Passaporte brasileiro, aprendi recentemente, vale ouro. Não exatamente como imunidade ou salvaguarda no caso de alguma encrenca internacional, não. Num caso desses, como bem se imagina, estaria melhor quem apresentasse um passaporte norte-americano ou canadense, ou ainda de qualquer país da Comunidade Européia. Mas o brasileiro vale, sim, um bom dinheiro, cerca de dois mil dólares, segundo me informaram, para quem desejar vendê-lo – e arcar com os conseqüentes riscos, é claro – nos mercados negros de Londres ou de Paris.
Como se explica isso? Pelo simples fato de que somos uma nação de muitas culturas, o paraíso da miscigenação, desde as várias raças que nos formaram aos povos imigrantes há bom tempo já estabelecidos, integrados e aculturados. Para alguém que pretende se utilizar de (ou repassar) um passaporte falso, nada mais cômodo. Um turco, um oriental, um negro senegalês, um branco caucasiano, nenhum deles há de causar maior estranhamento ao apresentar credenciais brasileiras. Já um passaporte sueco despertaria desconfiança imediata, nas mãos de alguém que não fosse alto, loiro e se chamasse Sven Völvfst ou coisa parecida.

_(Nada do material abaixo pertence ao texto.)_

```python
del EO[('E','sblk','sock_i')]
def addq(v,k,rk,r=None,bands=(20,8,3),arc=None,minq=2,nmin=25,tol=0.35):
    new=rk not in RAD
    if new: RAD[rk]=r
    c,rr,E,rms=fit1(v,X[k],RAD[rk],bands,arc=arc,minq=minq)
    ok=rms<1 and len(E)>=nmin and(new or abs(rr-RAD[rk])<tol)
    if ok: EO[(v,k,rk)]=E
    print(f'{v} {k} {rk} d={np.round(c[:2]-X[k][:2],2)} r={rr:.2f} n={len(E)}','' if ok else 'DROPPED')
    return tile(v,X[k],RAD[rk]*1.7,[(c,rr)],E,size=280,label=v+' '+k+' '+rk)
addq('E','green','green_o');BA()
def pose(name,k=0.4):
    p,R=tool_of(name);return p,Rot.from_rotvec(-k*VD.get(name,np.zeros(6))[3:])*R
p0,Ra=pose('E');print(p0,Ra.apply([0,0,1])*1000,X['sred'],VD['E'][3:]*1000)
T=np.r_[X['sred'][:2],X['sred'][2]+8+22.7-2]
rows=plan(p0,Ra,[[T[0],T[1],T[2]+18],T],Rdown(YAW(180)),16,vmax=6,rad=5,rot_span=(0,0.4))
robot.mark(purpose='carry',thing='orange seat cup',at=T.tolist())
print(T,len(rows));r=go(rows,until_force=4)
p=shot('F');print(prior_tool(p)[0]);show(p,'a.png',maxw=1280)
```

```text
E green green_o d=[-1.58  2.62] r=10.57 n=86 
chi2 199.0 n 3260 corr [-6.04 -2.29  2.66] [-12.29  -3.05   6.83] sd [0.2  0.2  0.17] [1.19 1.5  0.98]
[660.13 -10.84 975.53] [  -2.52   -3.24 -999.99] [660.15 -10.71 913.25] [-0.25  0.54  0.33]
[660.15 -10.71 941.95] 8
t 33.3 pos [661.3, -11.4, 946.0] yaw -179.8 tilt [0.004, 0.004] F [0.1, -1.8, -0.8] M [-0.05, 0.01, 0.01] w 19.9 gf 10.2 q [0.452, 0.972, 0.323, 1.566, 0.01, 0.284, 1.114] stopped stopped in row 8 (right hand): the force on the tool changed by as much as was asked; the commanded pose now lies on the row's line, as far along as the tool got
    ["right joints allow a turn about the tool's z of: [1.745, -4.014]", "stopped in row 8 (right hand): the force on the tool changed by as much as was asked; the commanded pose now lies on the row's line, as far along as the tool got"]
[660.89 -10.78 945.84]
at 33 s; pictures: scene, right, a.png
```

Bacana, não? Podemos então festejar, por essas linhas tortas, uma alta cotação da nossa nacionalidade. E ficamos por aí. Nada que chegue a afetar a empáfia com que seremos tratados no dia-a-dia pela maioria dos europeus. Nada pessoal, também, que a todos os estrangeiros do terceiro mundo está reservado o mesmo muxoxo e café frio. Turista vem de cima da linha do equador, e olhe lá. O resto é imigrante em potencial.
E a questão da imigração pega fogo, não é de hoje, por todo o mundo. Nos EUA, a Califórnia está prestes a se tornar o primeiro estado continental (o Havaí fora) onde os negros, os imigrantes latinos e os orientais vão somar mais de 50% da população. Imagine-se o pavor que projetam para o futuro as tradicionais comunidades saxônicas e protestantes, cientes de que essa porcentagem dobrou nos últimos 30 anos, e sem disposição para parir uma resposta à altura.
Não há de ser diferente esse sentimento de impotência em todos os países da Comunidade Européia, seja em maior ou menor grau, do neonazismo declarado na Áustria ao muxoxo francês atenuado pelas vitórias futebolísticas de uma seleção plurirracial. E é claro que concedem algo, que se perguntam quem iria limpar as latrinas, dirigir os ônibus e cuidar das crianças se mandassem os estrangeiros todos embora.
Sem solução fácil ou de curto prazo, o problema parece sugerir dois caminhos: primeiro, o de que a partir de agora os tios sams da vida tomem mais cuidados na hora de contribuir para a marginalização das populações dos seus quintais, ou seja, do resto do mundo todo. Segundo, no estilo relaxar e gozar, talvez seja hora de compreenderem melhor o modelo brasileiro de nacionalidade que, por mais hipocrisia, sinhazinha e exclusão que carregue, é de longe um primeiro mundo em matéria de convivência multicultural.
Problema deles, é claro. O nosso é cuidar para que essa alegre diversidade seja parceira de justiça e riqueza compartilhadas do Oiapoque ao Chuí. Entre outras coisas, para que ninguém mais precise vender seu passaporte.